A ce titre peux-tu nous dire avec qui tu as travaillé sur l’album ?Pour l’écriture, j’ai écrit moi même tous les textes de l’album. J’ai également composé tous les morceaux de l’album en me faisant notamment aider par Tony Desvarieux, P.Y. Calvat M.Seban... Guillaume Poncelet s'est occupé des arrangements sur l‘album.
Depuis combien de temps travailles-tu sur cet album ?J’ai commencé à réfléchir sur l’album depuis plusieurs années déjà. Pendant cette réflexion j’ai tâtonné pour savoir ce qu’était ma couleur musicale. J’ai eu des gros coups de cœur musicaux qui m’ont aiguillé. Mais c’est vraiment en 2005, l’année de ma rencontre avec Guillaume, qui m’a permis d’aller au bout de ce que je voulais faire : de la soul, jazz, mixés avec du hip hop, du rnb avec une touche de chanson française !

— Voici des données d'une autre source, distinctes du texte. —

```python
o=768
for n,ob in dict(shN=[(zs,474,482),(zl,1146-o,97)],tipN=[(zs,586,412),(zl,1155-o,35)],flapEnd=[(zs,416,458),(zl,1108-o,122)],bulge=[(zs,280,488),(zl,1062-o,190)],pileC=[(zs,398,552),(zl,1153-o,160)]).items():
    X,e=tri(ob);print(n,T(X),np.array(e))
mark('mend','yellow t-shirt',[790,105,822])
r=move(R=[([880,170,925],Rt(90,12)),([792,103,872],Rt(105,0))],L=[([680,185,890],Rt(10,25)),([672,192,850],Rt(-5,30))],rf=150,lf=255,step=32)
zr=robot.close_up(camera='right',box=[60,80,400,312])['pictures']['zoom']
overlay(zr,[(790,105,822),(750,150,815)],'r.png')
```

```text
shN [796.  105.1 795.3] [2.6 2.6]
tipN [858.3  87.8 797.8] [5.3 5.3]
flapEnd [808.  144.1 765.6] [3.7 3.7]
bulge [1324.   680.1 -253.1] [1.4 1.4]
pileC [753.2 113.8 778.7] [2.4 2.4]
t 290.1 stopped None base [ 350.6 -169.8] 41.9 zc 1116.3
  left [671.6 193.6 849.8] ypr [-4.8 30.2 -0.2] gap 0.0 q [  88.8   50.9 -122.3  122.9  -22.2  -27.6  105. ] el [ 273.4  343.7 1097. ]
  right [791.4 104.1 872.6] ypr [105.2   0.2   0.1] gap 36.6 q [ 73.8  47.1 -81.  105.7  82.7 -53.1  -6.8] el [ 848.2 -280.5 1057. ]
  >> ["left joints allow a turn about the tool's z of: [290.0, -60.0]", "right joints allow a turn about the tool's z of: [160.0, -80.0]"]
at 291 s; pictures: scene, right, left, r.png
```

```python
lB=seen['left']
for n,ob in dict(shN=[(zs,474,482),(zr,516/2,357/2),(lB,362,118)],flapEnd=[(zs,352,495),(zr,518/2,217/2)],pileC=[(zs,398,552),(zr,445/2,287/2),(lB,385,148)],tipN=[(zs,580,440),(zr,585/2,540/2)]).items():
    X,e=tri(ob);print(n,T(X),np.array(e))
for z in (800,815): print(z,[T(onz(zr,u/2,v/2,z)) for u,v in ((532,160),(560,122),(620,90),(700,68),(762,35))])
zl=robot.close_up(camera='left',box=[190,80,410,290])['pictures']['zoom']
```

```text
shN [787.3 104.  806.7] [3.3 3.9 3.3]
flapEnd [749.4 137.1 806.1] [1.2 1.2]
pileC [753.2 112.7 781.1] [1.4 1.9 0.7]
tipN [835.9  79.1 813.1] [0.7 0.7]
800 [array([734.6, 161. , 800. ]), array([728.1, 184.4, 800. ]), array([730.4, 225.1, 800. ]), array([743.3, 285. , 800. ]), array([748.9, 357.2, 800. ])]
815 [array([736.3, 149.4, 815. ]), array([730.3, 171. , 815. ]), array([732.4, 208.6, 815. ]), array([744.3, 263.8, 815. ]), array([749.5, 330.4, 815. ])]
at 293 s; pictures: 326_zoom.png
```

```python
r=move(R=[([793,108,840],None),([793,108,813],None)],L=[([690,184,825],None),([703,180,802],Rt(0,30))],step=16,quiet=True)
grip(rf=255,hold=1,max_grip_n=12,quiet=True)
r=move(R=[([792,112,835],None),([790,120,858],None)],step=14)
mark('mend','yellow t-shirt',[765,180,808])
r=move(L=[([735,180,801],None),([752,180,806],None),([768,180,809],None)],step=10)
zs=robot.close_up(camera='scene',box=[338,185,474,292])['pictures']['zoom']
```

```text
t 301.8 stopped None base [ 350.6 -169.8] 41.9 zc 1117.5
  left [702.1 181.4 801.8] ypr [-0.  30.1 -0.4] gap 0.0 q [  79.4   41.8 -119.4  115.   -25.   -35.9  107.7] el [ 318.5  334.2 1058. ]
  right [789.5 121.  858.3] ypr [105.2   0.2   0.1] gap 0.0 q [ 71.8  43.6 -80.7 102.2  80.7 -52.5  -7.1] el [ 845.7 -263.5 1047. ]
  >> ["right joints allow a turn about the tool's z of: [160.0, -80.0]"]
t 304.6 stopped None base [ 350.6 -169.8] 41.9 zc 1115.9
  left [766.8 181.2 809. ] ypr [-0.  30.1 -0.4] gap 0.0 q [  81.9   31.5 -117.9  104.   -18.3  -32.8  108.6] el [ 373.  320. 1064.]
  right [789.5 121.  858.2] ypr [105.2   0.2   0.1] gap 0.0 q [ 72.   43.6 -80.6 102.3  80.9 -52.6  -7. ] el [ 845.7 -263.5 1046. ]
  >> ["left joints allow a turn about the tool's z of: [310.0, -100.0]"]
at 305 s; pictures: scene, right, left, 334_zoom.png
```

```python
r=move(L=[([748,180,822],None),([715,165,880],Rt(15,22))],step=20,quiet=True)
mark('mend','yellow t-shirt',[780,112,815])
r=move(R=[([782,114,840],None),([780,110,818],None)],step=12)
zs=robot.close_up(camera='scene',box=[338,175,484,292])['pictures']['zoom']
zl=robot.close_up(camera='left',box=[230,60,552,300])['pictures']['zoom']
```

Quels sont les thèmes qui tu abordes dans cet album ?Je parle beaucoup des rapports de homme/femme, des histoires de couple. J’ai vraiment essayé grâce à mon vécu de décortiquer la mécanique du couple (rire). Beaucoup de morceaux traite de ce thème comme « j’t’aime », « faut qu’ça m’vienne » ou « Mes couleurs ».
Mais j’ai aussi abordé d’autres sujet qui me tenait a cœur comme le morceau « je t’imagine » en hommage a mon grand père. Ou des morceaux un plus léger comme « Elle veulent tout » un morceau un peu parodique sur les femmes ou « sur le coton » qui parle d’un gars qui se fait d’un bad trip en soirée !
« Sucre ébène » me rappel un certain classique de la nu soul…Exact, c’est un clin d’oeil au fameux « Brown Sugar » de D’Angelo. C’est un morceau dans lequel j’aborde la beauté de la femme noir et métisse, et de ce qu’elles m’inspirent…
Pour en revenir a toi, j'ai remarqué que tu as fait pas mal de scènes. Notamment avec Oncle Ben, Rony…La scène c’est ce que je préfère. On peut dire que c’est ce qui me pousse à faire des chansons. C’est un moyen d’expression, un moyen d’échange mais surtout un moyen de faire vivre mes morceaux. L’album reste un support figé avec certaines teintes. Mais sur scène je sais que ça peut rapidement évoluer vers de nouvelles ambiances, rendre un morceau calme plus funky ou roots par exemple.
On devrait donc te retrouver rapidement sur scene !Je serai au Club Med World le 27 juin pour le Soul Nation, je prévois évidemment de faire d’autres scènes mais en ce moment je me concentre sur la promo de l’album. On [Freddy et son equipe] doit sortir un single puis tourner le clip pour juillet. Mais on hésite encore sur le choix du titre !
Entre quoi et quoi ?On attend les différents retours sur l’album..Mais c'est vrai que je ne sais pas encore !
Si cela peut t’aider, j’ai vu sur divers forum qu’il y avait pas mal de bon retour pour "j’t’aime"…C’est un morceau que j’aime beaucoup en effet. Il fait partie des singles potentiels…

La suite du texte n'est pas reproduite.